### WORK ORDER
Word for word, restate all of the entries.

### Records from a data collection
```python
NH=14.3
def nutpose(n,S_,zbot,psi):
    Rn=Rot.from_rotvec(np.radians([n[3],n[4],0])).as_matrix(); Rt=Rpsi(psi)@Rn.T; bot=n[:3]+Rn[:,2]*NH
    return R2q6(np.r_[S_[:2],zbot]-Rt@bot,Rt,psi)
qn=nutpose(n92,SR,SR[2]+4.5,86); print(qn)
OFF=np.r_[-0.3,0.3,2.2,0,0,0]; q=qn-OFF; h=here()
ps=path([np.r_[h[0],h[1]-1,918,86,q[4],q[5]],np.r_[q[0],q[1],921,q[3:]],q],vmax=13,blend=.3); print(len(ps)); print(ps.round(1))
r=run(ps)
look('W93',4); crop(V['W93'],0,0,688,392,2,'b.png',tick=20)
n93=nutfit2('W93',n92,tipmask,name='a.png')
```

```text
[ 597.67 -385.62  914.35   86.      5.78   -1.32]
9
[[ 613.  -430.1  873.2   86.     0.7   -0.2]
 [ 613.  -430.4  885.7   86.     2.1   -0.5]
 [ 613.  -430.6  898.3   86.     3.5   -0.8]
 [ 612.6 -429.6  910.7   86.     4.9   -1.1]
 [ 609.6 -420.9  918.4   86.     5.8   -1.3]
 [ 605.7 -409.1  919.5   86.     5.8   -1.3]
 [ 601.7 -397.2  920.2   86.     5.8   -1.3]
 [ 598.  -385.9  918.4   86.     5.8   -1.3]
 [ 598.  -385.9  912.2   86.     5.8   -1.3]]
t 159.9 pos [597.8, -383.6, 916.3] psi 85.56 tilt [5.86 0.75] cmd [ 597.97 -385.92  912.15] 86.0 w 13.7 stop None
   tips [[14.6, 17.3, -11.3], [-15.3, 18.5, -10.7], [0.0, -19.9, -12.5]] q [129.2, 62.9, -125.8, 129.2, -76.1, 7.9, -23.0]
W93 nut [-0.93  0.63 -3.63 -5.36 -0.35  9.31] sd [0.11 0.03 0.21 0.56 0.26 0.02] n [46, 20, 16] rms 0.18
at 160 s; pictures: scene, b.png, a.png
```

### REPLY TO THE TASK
```python
NH=14.3
def nutpose(n,S_,zbot,psi):
    Rn=Rot.from_rotvec(np.radians([n[3],n[4],0])).as_matrix(); Rt=Rpsi(psi)@Rn.T; bot=n[:3]+Rn[:,2]*NH
    return R2q6(np.r_[S_[:2],zbot]-Rt@bot,Rt,psi)
qn=nutpose(n92,SR,SR[2]+4.5,86); print(qn)
OFF=np.r_[-0.3,0.3,2.2,0,0,0]; q=qn-OFF; h=here()
ps=path([np.r_[h[0],h[1]-1,918,86,q[4],q[5]],np.r_[q[0],q[1],921,q[3:]],q],vmax=13,blend=.3); print(len(ps)); print(ps.round(1))
r=run(ps)
look('W93',4); crop(V['W93'],0,0,688,392,2,'b.png',tick=20)
n93=nutfit2('W93',n92,tipmask,name='a.png')
```

```text
[ 597.67 -385.62  914.35   86.      5.78   -1.32]
9
[[ 613.  -430.1  873.2   86.     0.7   -0.2]
 [ 613.  -430.4  885.7   86.     2.1   -0.5]
 [ 613.  -430.6  898.3   86.     3.5   -0.8]
 [ 612.6 -429.6  910.7   86.     4.9   -1.1]
 [ 609.6 -420.9  918.4   86.     5.8   -1.3]
 [ 605.7 -409.1  919.5   86.     5.8   -1.3]
 [ 601.7 -397.2  920.2   86.     5.8   -1.3]
 [ 598.  -385.9  918.4   86.     5.8   -1.3]
 [ 598.  -385.9  912.2   86.     5.8   -1.3]]
t 159.9 pos [597.8, -383.6, 916.3] psi 85.56 tilt [5.86 0.75] cmd [ 597.97 -385.92  912.15] 86.0 w 13.7 stop None
   tips [[14.6, 17.3, -11.3], [-15.3, 18.5, -10.7], [0.0, -19.9, -12.5]] q [129.2, 62.9, -125.8, 129.2, -76.1, 7.9, -23.0]
W93 nut [-0.93  0.63 -3.63 -5.36 -0.35  9.31] sd [0.11 0.03 0.21 0.56 0.26 0.02] n [46, 20, 16] rms 0.18
at 160 s; pictures: scene, b.png, a.png
```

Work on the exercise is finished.